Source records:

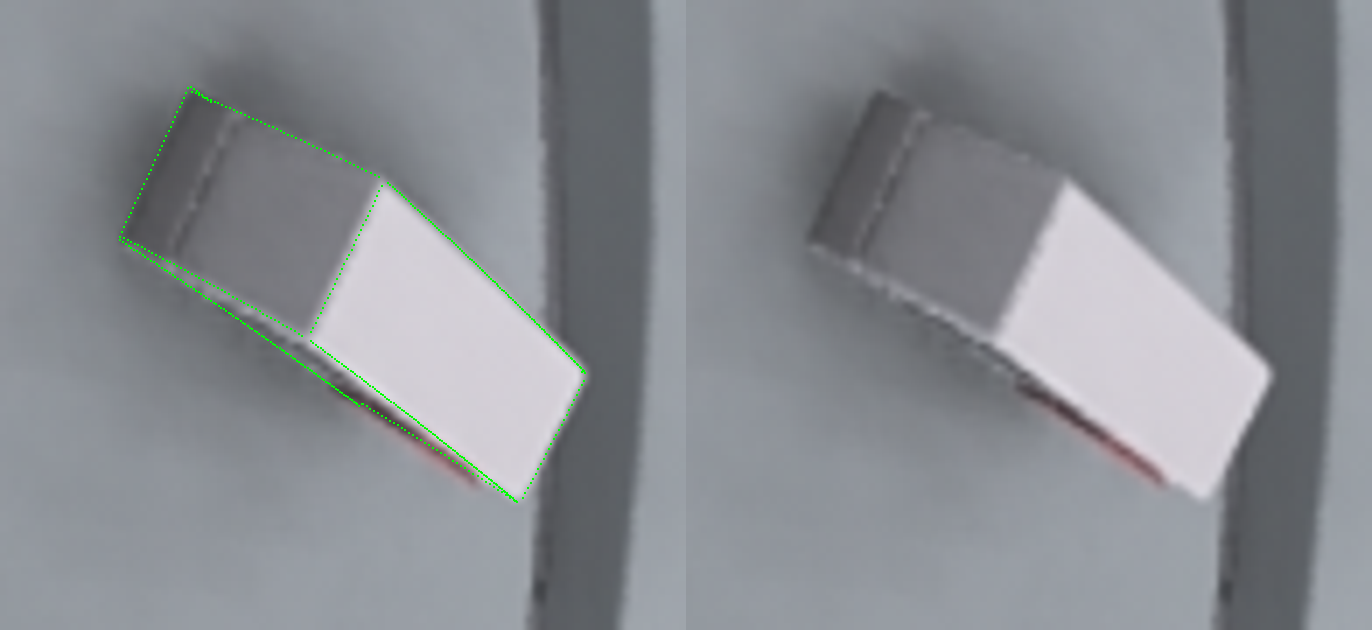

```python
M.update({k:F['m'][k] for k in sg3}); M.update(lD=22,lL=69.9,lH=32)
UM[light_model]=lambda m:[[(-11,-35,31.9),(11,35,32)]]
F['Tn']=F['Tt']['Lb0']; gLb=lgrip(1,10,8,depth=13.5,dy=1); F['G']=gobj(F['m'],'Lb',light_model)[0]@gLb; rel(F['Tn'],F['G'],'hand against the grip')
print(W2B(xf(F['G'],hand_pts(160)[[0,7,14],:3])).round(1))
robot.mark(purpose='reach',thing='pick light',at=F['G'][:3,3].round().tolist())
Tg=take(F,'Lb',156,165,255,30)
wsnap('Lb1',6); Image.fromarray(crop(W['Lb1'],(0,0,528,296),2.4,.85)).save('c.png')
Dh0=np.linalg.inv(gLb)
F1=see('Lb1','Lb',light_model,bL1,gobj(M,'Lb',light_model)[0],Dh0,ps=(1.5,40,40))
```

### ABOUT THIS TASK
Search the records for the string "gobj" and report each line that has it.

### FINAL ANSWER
F['Tn']=F['Tt']['Lb0']; gLb=lgrip(1,10,8,depth=13.5,dy=1); F['G']=gobj(F['m'],'Lb',light_model)[0]@gLb; rel(F['Tn'],F['G'],'hand against the grip')
F1=see('Lb1','Lb',light_model,bL1,gobj(M,'Lb',light_model)[0],Dh0,ps=(1.5,40,40))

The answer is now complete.